Question

An infinite number of charges each equal to q are placed along the x-axis at x=1, x=2, x=4, x= 8 and so on. Find the potential and electric field at the point x=0 due to this set of charges.
A). \[5kq,\dfrac{4kq}{3}\]
B). \[2kq,\dfrac{4kq}{3}\]
C). \[3kq,\dfrac{4kq}{3}\]
D). \[7kq,\dfrac{4kq}{3}\]

Answer 1

Hint: For solving this question the students should first identify the type of infinite series that the charges form.

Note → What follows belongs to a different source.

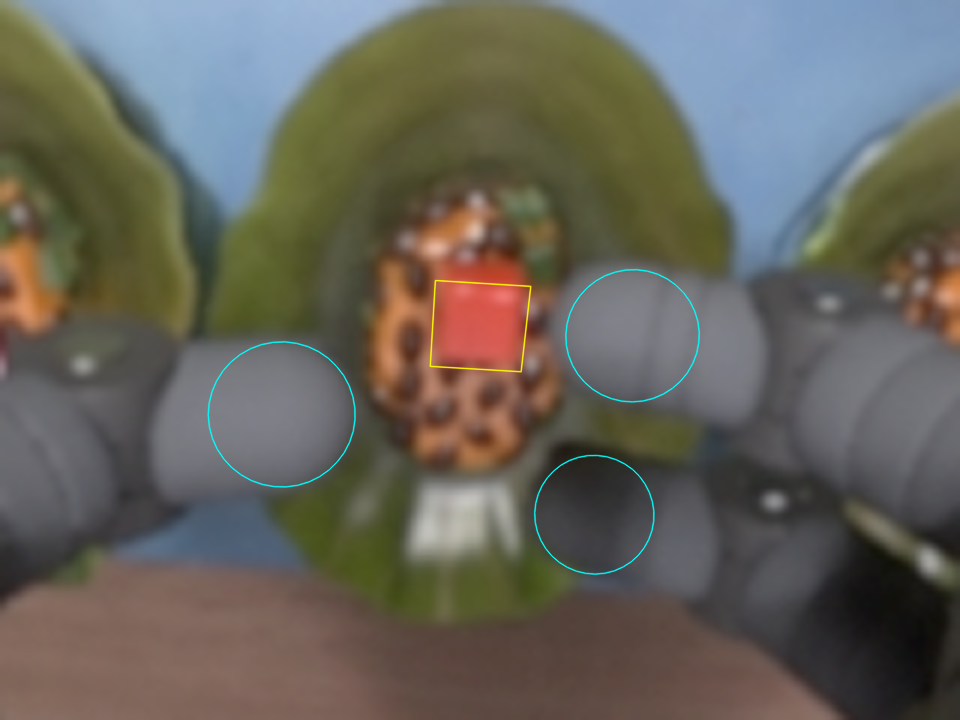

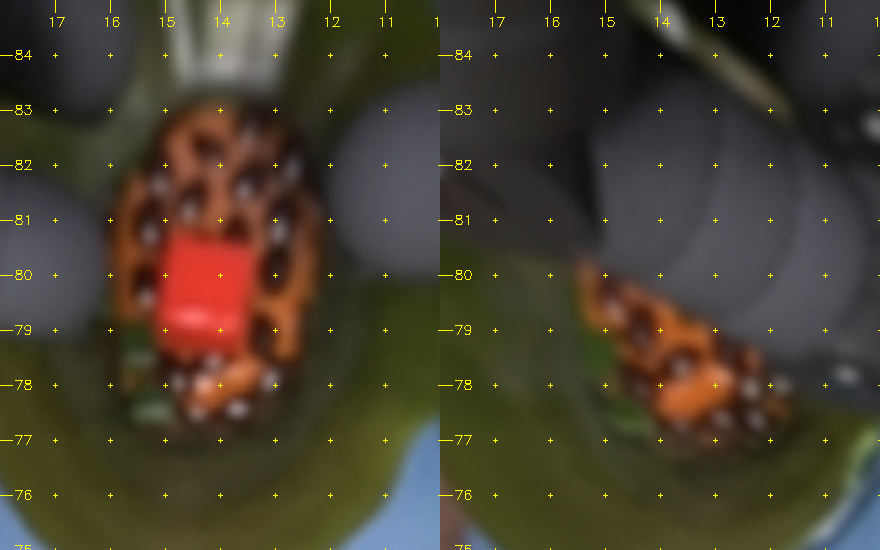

Evidently the charges are placed at distances that form a GP. Also, the formula for potential, electric field and sum of infinite GP would be used.

Formula used:
\[V=\dfrac{1}{4\pi {{\in }_{0}}}\sum\limits_{i=1}^{N}{\dfrac{{{q}_{i}}}{{{r}_{i}}}}\]
\[E=k\sum\limits_{i=1}^{N}{\dfrac{{{Q}_{i}}}{{{r}_{i}}^{2}}}\]
\[S=\dfrac{a}{1-r}\]

Complete step by step answer:
Given that infinite charges ‘q’ are placed at distances along the x-axis ‘r’ given by:
 \[x=1,x=2,x=4,x=8\ldots \]
To find the potential at \[x=0\] we will use the superposition principle:
\[V=\dfrac{1}{4\pi {{\in }_{0}}}\sum\limits_{i=1}^{N}{\dfrac{{{q}_{i}}}{{{r}_{i}}}}\]
On substituting the values of r, we get:
\[V=\dfrac{1}{4\pi {{\in }_{0}}}\left[ \dfrac{q}{1}+\dfrac{q}{2}+\dfrac{q}{4}+\dfrac{q}{8}+....+\dfrac{q}{N} \right]\]
\[V=\dfrac{1}{4\pi {{\in }_{0}}}\left[ \dfrac{q}{1}+\dfrac{q}{{{2}^{1}}}+\dfrac{q}{{{2}^{2}}}+\dfrac{q}{{{2}^{3}}}+....+\dfrac{q}{{{2}^{N}}} \right]\]
\[V=\dfrac{q}{4\pi {{\in }_{0}}}\left[ \dfrac{1}{1}+\dfrac{1}{{{2}^{1}}}+\dfrac{1}{{{2}^{2}}}+\dfrac{1}{{{2}^{3}}}+....+\dfrac{1}{{{2}^{N}}} \right]\]
Since the above series in the square bracket is in GP, we will solve it using the formula for sum of infinite GP:
\[S=\dfrac{a}{1-r}\]
Here a is the first term
\[a=1\]
\[r=\dfrac{1}{2}\]
\[S=\dfrac{1}{(1-{1}/{2}\;)}\]
On solving we get
\[S=2\]
Substituting it in above equation:
\[V=\dfrac{2q}{4\pi {{\in }_{0}}}\]
\[\Rightarrow V=2kq\]
Here, \[k=\dfrac{1}{4\pi {{\in }_{0}}}\]
Now, Electric field at point \[x=0\] due to infinite charges is:
\[E=k\sum\limits_{i=1}^{N}{\dfrac{{{Q}_{i}}}{{{r}_{i}}^{2}}}\]
On substituting the values of Q and r, we get:
\[E=k\left[ \dfrac{q}{{{1}^{2}}}+\dfrac{q}{{{2}^{2}}}+\dfrac{q}{{{4}^{2}}}+\dfrac{q}{{{8}^{2}}}+.... \right]\]
\[E=kq\left[ \dfrac{1}{{{1}^{2}}}+\dfrac{1}{{{2}^{2}}}+\dfrac{1}{{{2}^{4}}}+\dfrac{1}{{{2}^{6}}}+.... \right]\]
The above series in the square bracket is in GP, we will solve it using the formula for sum of infinite GP:
\[S=\dfrac{a}{1-r}\]
Here a is the first term
\[a=1\] and \[r=\dfrac{1}{{{2}^{2}}}\]
\[\therefore S=\dfrac{1}{(1-{1}/{{{2}^{2}}}\;)}\]
\[S=\dfrac{1}{(1-{1}/{4}\;)}\]
\[S=\dfrac{4}{3}\]
Substituting above we get:
\[E=\dfrac{4kq}{3}\]
Hence, the correct answer is option B. \[2kq,\dfrac{4kq}{3}\].

Note: Students must note that the electric field is a vector quantity that varies from one point to another in space. Its values depend on the position of the source charges. The direction of the electric field can be determined using the polygon law of vectors.